Overtime, 3:42 Remaining: Working Without The Ball

In the first half, James and Wade opened up driving lanes for each other by attacking aggressively, and put constant pressure on Boston's defense. In the second half, the offense stagnated, and devolved into the "taking turns" approach that has been so painful to watch for all those who know what James and Wade can do when they play off of each other. But with a 2-point lead and roughly four minutes to play, Erik Spoelstra changed all that by calling for the Heat's nuclear option in crunch time -- the Wade-James pick-and-roll.

James got an off-ball screen from Chris Bosh, set a ball-screen for Wade, and found himself with space at the free-throw line when Delonte West and Paul Pierce went to trap Wade. Wade slithered through the trap and found James, forcing Kevin Garnett to rotate over to James and leave Bosh wide open at the rim, whom James found with a pass for a dunk that put the Heat up for good.
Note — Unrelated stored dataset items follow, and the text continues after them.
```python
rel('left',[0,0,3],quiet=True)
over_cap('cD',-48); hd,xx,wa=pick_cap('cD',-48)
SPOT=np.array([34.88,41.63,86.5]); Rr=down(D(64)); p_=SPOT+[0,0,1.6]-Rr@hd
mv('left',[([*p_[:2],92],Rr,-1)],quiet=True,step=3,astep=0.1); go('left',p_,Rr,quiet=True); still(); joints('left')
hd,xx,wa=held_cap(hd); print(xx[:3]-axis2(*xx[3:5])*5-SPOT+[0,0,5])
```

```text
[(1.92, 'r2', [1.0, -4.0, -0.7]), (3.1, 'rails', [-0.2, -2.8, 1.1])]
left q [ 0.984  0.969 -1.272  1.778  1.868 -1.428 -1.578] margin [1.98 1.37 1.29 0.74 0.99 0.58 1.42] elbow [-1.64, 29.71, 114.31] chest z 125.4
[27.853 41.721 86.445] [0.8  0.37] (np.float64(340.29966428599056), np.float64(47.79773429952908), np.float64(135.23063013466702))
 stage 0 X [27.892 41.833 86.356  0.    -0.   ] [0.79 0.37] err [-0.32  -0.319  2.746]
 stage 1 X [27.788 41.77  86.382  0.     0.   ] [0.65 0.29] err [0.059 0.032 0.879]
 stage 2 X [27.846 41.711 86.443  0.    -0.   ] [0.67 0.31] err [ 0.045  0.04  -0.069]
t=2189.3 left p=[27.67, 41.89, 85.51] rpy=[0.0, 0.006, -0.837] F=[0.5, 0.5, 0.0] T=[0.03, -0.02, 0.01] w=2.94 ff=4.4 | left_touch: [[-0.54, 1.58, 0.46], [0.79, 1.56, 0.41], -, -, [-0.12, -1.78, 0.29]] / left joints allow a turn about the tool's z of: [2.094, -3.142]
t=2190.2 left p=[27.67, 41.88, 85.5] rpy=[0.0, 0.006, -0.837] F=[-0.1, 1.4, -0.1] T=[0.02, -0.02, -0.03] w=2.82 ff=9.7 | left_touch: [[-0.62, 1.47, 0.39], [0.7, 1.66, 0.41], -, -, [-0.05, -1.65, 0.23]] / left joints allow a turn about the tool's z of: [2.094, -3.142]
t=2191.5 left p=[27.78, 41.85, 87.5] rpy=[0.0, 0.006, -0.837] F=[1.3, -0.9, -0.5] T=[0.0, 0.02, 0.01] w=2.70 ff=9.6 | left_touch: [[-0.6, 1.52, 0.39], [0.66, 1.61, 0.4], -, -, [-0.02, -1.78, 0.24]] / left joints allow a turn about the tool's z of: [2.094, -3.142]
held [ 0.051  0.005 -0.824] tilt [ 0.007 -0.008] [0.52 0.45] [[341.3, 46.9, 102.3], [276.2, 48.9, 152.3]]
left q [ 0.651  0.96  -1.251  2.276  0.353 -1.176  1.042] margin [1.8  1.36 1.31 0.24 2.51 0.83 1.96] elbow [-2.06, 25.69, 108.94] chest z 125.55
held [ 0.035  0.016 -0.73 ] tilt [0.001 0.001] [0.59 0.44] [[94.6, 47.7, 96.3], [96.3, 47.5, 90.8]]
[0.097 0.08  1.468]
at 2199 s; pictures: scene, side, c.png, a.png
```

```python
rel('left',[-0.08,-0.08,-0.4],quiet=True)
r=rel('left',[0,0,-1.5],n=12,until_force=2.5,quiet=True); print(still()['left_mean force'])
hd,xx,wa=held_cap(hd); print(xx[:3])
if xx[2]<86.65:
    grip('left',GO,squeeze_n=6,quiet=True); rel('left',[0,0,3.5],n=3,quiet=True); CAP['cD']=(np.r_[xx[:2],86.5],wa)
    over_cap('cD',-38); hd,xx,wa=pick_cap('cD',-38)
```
It's been a process for Erik Spoelestra to get LeBron to realize just how unstoppable he can be if he sets screens and makes himself useful when he doesn't have the ball in his hands, but James stepped up and did what fans have been begging him to do all season at just the right time.

James' clutch performance in Game 4 wasn't James getting through some mental block, or finally paying off some kind of karmic debt -- it was the products of the hundreds, if not thousands, of hours James has put into honing his skills since arriving in the NBA, both on an individual and team level.

Overtime, 3:42 On: Getting Help From Your Friends

As spectacular as James was near the end of Game 4, he wasn't the one to put the nails in Boston's coffin. That happened when Dwyane Wade hit an impossible, flat-footed 23-foot jumper while James stood watching under the basket (Mo Williams isn't doing that any time soon, folks), and Chris Bosh tipped in a missed LeBron "hero shot" that could've potentially given Ray Allen or Paul Pierce an opportunity to hit a game-tying transition three.

There's a reason why LeBron came to Miami. As well as LeBron fit with his teammates in Cleveland (and I should mention that Anderson Varejao could absolutely have made the same tip-in that Bosh did), it's nice to have teammates who can be relied upon to finish things up after a great performance.